Opinion
NOT TO BE PUBLISHED
APPEAL from the Superior Court of San Bernardino County. Super. Ct. No. FVA700190, Jon D. Ferguson, Judge.
H. Reed Webb, under appointment by the Court of Appeal, for Defendant and Appellant.
Edmund G. Brown, Jr., Attorney General, Dane R. Gillette, Chief Assistant Attorney General, Gary W. Schons, Assistant Attorney General, Rhonda Cartwright-Ladendorf, and Stacy Tyler, Deputy Attorneys General, for Plaintiff and Respondent.
OPINION
McKinster, J.
Alfonso Gutierrez appeals following his conviction for arson and insurance fraud. He contends that there was insufficient evidence of insurance fraud and challenges the sentence. Finding no error, we affirm the judgment.
PROCEDURAL HISTORY
Gutierrez was charged with one count of arson of an inhabited building (Pen. Code, § 451, subd. (b)) and one count of insurance fraud (§ 550, subd. (a)). After a jury convicted him on both counts, the court sentenced Gutierrez to the upper term of eight years for arson and to a consecutive one-year term for insurance fraud. The court ordered him to pay $148,656.29 in restitution to the insurer of the damaged property.
All statutory citations refer to the Penal Code unless another code is specified.
Gutierrez filed a timely notice of appeal.
FACTS
Alfonso Gutierrez owned a three-bedroom home in Rialto. After a number of financial and personal difficulties, he was unable to keep his mortgage payments current, and in November 2006, he was facing foreclosure. He needed to sell the house by December 12, 2006. He had listed the house for sale in September but by November 19, there had been no offers.

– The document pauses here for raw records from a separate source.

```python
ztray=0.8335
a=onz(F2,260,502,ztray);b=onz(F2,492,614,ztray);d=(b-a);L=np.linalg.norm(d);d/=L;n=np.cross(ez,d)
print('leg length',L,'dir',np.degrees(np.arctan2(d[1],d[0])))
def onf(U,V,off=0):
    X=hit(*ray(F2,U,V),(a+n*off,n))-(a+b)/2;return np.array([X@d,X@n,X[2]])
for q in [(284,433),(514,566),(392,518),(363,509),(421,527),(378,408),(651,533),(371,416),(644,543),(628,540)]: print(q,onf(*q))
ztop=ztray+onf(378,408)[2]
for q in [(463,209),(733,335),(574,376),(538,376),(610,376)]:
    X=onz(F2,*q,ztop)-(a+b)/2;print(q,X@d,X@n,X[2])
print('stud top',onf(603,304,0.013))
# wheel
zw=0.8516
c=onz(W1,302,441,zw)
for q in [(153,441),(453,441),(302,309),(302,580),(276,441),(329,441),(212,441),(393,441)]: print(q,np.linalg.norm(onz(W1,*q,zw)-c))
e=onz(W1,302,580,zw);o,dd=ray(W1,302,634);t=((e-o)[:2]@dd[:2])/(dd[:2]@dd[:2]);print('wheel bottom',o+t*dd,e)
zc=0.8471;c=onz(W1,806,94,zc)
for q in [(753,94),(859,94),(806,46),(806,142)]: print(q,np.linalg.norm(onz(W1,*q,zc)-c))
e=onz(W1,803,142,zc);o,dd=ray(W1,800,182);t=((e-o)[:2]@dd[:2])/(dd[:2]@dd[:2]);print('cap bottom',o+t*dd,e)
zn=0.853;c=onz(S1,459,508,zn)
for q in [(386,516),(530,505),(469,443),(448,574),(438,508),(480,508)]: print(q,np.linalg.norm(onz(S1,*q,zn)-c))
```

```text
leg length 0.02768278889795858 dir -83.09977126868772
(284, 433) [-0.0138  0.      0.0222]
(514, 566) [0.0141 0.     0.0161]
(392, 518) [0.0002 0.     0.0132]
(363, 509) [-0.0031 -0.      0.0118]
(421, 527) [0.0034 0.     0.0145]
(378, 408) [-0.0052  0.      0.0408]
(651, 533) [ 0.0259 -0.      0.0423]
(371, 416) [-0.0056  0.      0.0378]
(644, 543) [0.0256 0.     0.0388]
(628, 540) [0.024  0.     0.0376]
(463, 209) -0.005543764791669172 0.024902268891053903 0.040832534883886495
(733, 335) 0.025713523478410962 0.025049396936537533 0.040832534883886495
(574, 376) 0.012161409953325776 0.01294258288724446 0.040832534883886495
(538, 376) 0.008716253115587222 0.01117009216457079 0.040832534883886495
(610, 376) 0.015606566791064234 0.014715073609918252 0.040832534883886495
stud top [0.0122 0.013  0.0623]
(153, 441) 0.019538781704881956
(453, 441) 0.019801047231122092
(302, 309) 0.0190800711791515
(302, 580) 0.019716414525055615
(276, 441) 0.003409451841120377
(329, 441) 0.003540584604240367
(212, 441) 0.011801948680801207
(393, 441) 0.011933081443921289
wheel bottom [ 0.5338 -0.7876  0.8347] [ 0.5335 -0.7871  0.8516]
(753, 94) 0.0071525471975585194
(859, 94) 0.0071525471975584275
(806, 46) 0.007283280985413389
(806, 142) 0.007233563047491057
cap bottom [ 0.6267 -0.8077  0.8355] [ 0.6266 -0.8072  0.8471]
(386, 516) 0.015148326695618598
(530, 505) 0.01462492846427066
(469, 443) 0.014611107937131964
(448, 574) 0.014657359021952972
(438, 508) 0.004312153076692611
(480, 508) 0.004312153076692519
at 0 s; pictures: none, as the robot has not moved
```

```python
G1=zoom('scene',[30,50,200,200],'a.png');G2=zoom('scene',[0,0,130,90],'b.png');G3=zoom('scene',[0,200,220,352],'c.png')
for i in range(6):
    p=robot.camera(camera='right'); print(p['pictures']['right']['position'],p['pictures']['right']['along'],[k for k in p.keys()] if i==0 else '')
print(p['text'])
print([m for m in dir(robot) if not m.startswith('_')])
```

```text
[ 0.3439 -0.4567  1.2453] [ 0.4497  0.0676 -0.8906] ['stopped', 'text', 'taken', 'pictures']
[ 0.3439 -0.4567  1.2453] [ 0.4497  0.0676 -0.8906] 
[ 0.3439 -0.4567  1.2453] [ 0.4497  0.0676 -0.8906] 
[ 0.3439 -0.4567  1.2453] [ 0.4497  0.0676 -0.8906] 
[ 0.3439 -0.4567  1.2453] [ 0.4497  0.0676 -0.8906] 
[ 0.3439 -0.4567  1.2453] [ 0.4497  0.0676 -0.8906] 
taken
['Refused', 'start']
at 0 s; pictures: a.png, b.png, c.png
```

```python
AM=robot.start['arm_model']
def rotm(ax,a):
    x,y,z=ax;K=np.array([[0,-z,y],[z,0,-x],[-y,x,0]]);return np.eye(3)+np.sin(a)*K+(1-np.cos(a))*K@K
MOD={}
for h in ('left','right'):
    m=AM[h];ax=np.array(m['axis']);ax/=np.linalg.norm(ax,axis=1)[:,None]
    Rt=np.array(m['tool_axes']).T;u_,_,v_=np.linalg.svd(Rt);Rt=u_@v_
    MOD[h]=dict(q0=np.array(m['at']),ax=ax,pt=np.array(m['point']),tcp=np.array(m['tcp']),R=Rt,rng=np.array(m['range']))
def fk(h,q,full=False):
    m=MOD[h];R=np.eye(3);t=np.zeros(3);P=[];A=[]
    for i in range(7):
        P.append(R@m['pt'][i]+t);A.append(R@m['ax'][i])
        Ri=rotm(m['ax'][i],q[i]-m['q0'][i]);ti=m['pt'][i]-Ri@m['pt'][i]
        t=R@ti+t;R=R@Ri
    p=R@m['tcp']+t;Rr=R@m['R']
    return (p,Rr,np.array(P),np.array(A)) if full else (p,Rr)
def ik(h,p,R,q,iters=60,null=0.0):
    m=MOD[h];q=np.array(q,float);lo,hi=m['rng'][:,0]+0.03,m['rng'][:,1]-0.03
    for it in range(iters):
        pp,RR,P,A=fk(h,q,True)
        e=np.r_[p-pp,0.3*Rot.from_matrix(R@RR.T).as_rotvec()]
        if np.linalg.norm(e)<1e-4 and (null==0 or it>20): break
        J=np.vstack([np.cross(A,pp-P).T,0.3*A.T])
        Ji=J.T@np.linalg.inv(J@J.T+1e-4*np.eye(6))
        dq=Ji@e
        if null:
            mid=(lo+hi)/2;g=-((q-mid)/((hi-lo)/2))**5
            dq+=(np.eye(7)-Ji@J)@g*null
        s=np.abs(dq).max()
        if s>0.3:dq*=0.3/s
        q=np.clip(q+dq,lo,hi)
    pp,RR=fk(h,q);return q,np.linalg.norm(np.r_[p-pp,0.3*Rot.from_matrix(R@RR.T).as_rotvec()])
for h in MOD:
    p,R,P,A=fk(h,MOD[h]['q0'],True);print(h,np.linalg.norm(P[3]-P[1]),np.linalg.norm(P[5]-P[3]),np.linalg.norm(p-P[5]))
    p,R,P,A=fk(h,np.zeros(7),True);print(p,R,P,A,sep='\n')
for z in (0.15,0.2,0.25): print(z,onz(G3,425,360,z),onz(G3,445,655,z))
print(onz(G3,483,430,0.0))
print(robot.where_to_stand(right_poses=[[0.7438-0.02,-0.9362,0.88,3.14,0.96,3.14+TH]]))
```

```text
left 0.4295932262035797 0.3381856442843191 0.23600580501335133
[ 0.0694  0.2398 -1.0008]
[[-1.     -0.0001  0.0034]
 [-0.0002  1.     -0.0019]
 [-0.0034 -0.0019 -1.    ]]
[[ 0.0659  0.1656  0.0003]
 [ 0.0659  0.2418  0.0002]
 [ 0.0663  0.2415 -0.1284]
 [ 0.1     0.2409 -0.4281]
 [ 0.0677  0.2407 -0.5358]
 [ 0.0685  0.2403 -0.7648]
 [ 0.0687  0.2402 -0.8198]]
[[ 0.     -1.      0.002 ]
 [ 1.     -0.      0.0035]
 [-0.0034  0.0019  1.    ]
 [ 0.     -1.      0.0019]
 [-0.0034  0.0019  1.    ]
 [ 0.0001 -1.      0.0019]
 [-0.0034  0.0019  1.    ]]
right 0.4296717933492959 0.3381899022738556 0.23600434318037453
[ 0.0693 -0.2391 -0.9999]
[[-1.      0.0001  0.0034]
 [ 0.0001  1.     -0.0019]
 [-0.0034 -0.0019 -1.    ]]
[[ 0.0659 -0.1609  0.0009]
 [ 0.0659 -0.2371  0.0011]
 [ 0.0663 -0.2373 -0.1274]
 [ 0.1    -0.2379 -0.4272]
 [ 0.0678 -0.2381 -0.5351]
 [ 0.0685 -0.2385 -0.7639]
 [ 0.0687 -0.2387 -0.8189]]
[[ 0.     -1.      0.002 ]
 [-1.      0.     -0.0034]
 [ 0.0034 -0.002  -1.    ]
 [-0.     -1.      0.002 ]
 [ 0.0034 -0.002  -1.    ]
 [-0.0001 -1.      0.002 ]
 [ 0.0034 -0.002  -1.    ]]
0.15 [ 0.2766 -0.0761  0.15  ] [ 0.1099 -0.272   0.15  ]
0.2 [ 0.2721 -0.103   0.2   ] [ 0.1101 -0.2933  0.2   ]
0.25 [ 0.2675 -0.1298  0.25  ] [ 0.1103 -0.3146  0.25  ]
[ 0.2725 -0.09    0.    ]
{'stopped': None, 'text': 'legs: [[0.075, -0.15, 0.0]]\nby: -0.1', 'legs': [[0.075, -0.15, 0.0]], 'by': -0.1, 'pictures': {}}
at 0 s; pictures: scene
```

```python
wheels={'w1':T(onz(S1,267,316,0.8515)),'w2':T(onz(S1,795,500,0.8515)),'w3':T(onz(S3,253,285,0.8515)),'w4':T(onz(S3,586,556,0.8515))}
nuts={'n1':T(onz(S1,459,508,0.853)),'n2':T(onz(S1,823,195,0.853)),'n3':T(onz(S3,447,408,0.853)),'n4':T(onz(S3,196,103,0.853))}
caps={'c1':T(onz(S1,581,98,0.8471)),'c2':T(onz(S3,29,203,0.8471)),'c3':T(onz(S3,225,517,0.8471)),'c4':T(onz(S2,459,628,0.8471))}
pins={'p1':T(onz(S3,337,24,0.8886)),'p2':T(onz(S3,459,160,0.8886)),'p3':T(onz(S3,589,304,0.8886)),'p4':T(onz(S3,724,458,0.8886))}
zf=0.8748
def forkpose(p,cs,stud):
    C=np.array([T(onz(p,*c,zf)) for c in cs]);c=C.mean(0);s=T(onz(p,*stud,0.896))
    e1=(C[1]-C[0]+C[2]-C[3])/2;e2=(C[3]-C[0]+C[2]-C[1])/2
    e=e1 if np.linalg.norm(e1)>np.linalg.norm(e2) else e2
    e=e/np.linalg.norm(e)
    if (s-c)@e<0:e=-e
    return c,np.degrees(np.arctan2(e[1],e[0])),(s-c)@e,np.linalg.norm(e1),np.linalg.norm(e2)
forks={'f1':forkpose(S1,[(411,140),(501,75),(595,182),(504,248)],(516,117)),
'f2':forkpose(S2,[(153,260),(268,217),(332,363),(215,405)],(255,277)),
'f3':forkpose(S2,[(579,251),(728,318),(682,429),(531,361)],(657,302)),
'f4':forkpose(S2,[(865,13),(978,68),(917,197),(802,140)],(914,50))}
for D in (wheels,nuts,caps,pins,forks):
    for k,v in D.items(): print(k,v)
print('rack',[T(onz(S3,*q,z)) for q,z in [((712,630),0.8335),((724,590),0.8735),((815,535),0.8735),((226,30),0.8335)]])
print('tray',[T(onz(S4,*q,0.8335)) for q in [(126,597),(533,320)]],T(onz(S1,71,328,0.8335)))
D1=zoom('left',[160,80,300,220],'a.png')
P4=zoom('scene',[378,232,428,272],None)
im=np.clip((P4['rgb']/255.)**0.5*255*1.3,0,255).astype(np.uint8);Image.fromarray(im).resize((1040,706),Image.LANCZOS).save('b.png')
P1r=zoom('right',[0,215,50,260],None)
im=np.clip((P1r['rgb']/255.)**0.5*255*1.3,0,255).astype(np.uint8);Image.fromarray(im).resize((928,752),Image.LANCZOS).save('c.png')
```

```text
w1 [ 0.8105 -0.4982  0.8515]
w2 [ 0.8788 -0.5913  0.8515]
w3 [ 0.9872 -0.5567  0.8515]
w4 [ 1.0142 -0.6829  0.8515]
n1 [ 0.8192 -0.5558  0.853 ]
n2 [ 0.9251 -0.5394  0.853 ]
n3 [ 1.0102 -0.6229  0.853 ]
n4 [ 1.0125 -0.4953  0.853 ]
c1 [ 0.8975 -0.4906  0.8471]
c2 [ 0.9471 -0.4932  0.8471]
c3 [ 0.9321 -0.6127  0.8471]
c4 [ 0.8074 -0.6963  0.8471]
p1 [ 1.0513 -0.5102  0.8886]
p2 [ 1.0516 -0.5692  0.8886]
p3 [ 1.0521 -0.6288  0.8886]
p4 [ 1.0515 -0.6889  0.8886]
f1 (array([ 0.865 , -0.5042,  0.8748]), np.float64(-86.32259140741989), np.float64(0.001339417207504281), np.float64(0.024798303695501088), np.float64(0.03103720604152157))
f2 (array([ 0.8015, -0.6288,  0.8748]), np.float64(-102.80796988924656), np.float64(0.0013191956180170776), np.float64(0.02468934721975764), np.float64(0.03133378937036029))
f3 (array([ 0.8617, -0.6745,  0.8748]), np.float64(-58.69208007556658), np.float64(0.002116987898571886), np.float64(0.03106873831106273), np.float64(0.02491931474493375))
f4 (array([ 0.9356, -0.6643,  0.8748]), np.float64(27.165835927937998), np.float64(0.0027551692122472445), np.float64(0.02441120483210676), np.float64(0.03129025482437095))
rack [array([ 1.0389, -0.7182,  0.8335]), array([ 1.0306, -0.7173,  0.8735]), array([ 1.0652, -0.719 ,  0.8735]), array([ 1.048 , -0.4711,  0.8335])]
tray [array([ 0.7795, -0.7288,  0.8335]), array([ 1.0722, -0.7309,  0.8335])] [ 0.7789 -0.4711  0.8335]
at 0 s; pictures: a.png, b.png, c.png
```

Gutierrez’s real estate agent, Mark Dundon, scheduled an open house for November 19. Dundon’s wife, who was to conduct the open house from 11:00 a.m. to 4:00 p.m., had placed “open house” signs around the neighborhood. In the past the city had admonished her not to place open house signs in certain locations, and she was concerned that the city would remove the signs she had posted for this open house. Around 1:30 p.m., Gutierrez volunteered to check on the signs. When he returned, he reported to Mrs. Dundon that all of the signs had been removed. She decided to call it a day, knowing that without the signs there was little chance that anyone would attend the open house.
As she drove through the neighborhood, Mrs. Dundon saw that all of the signs were still standing where she had placed them. She bought some lunch for herself and for Gutierrez and returned to the house approximately 15 minutes after she had left. When she returned, she saw Gutierrez’s car in the garage with the trunk lid open. The trunk was full of clothing. When she knocked on the door, Gutierrez answered. He was surprised to see her and said he was on his way out. He remained and ate lunch with Mrs. Dundon. While they ate, he expressed his despair over his inability to sell the house before the foreclosure. He suggested that they should give up on the open house and leave.
Mrs. Dundon left at 3:00 p.m. As she retrieved her signs, Gutierrez drove past. He honked and waved. That was about 3:05 or 3:10 p.m.
At 3:21 p.m., the San Bernardino County Fire Department dispatch received a call about a fire at Gutierrez’s house. The Rialto Fire Department responded and arrived at the house at 3:27 p.m. At 3:30 p.m., someone from the fire department called Mr. Dundon, whose name and telephone number were on the “For Sale” sign posted in front of the house. He called Gutierrez’s cell phone but was unable to reach him.
It took the fire department several hours to extinguish the fire. Immediately after the fire was extinguished, an investigation into the cause of the fire commenced. The on-site investigation took more than seven hours. Gutierrez did not return to the house during that time.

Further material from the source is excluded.